Carolyn: Let me tell you a little bit more about Meredith… she is a Fellow with the Centre for Conscious Design; maintains an advisory role with the Academy of Neuroscience for Architecture. She has published in psychology, medicine, and architectural research journals and books. And now she is here to share her passion for research and evidence-based design with us today.
Janet: And to make it even more special we have asked Davis Harte, or as I refer to her as Dr Harte, to be my co-host. Together we have co-founded the Trauma Informed Design Society and will be adding our insight from that to this discussion.
Meredith has done some incredible work on sensory issues and designing for human health along with Trauma-informed Design, to foster inclusivity and a healthier environment.

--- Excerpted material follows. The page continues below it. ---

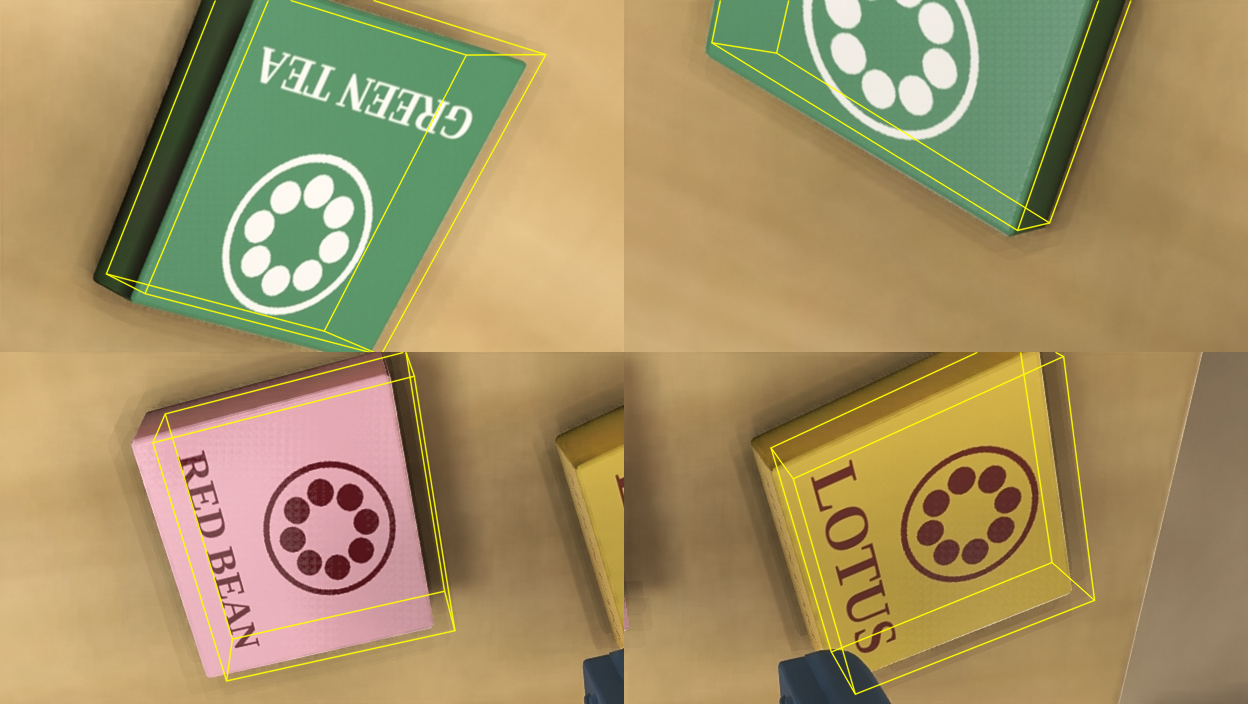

Carolyn: There is so much to explore here, that we’ve decided to make this a 3-part series. You can listen straight through or choose to hear each section separately, let’s call it ala carte.
Janet: In this section, we will look at the stigma of mental health, and what the research is telling us about how best to design for these environments. Meredith will provide specific examples of Behavioral Health facilities where these were successfully implemented.
Carolyn: And of course, if you want to know more about any of the places or studies mentioned, we will have a really rich list of resources for you on our website: InclusiveDesigners.com.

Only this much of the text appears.